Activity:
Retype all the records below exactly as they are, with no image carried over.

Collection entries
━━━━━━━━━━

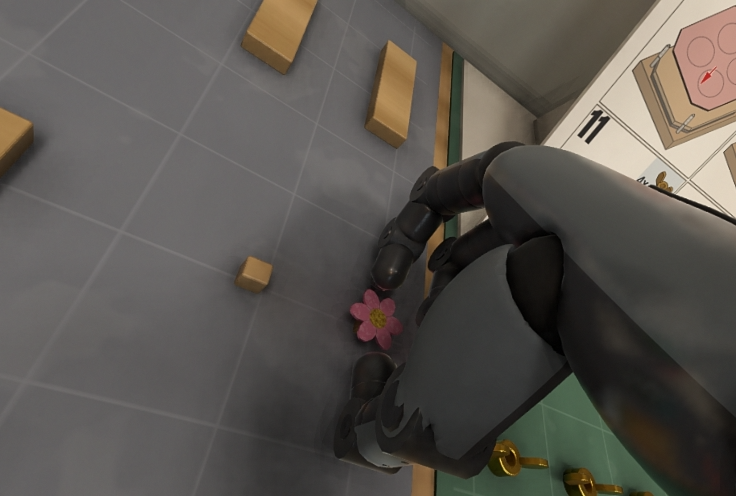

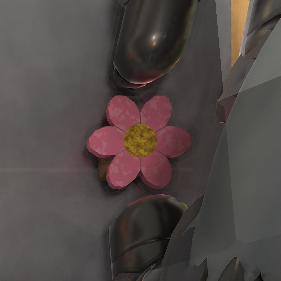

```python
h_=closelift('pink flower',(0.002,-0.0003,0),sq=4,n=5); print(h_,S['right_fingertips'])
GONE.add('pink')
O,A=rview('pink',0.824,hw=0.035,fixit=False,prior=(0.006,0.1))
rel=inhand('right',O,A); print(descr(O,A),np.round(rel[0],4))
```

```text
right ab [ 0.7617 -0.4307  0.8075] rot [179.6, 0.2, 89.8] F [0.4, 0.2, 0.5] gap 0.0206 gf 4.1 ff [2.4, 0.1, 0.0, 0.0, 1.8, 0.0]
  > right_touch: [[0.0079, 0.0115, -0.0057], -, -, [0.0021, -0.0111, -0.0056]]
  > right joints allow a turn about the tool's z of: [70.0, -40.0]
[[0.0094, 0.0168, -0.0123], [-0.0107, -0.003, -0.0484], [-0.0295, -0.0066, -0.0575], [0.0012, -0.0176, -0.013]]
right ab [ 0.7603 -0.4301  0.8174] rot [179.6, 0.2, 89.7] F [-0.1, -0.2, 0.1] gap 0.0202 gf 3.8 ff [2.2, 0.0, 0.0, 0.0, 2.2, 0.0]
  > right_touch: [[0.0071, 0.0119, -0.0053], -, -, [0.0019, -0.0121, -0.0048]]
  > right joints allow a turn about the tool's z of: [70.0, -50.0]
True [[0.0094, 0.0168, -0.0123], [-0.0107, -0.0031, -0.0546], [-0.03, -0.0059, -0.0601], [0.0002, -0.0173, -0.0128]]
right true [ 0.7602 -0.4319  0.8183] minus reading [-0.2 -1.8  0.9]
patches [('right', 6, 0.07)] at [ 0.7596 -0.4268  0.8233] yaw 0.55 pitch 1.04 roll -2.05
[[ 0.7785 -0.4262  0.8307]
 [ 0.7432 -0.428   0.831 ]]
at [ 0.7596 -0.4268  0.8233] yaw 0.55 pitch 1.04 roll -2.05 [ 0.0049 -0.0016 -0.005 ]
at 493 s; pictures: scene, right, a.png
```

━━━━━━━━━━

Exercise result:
```python
h_=closelift('pink flower',(0.002,-0.0003,0),sq=4,n=5); print(h_,S['right_fingertips'])
GONE.add('pink')
O,A=rview('pink',0.824,hw=0.035,fixit=False,prior=(0.006,0.1))
rel=inhand('right',O,A); print(descr(O,A),np.round(rel[0],4))
```

```text
right ab [ 0.7617 -0.4307  0.8075] rot [179.6, 0.2, 89.8] F [0.4, 0.2, 0.5] gap 0.0206 gf 4.1 ff [2.4, 0.1, 0.0, 0.0, 1.8, 0.0]
  > right_touch: [[0.0079, 0.0115, -0.0057], -, -, [0.0021, -0.0111, -0.0056]]
  > right joints allow a turn about the tool's z of: [70.0, -40.0]
[[0.0094, 0.0168, -0.0123], [-0.0107, -0.003, -0.0484], [-0.0295, -0.0066, -0.0575], [0.0012, -0.0176, -0.013]]
right ab [ 0.7603 -0.4301  0.8174] rot [179.6, 0.2, 89.7] F [-0.1, -0.2, 0.1] gap 0.0202 gf 3.8 ff [2.2, 0.0, 0.0, 0.0, 2.2, 0.0]
  > right_touch: [[0.0071, 0.0119, -0.0053], -, -, [0.0019, -0.0121, -0.0048]]
  > right joints allow a turn about the tool's z of: [70.0, -50.0]
True [[0.0094, 0.0168, -0.0123], [-0.0107, -0.0031, -0.0546], [-0.03, -0.0059, -0.0601], [0.0002, -0.0173, -0.0128]]
right true [ 0.7602 -0.4319  0.8183] minus reading [-0.2 -1.8  0.9]
patches [('right', 6, 0.07)] at [ 0.7596 -0.4268  0.8233] yaw 0.55 pitch 1.04 roll -2.05
[[ 0.7785 -0.4262  0.8307]
 [ 0.7432 -0.428   0.831 ]]
at [ 0.7596 -0.4268  0.8233] yaw 0.55 pitch 1.04 roll -2.05 [ 0.0049 -0.0016 -0.005 ]
at 493 s; pictures: scene, right, a.png
```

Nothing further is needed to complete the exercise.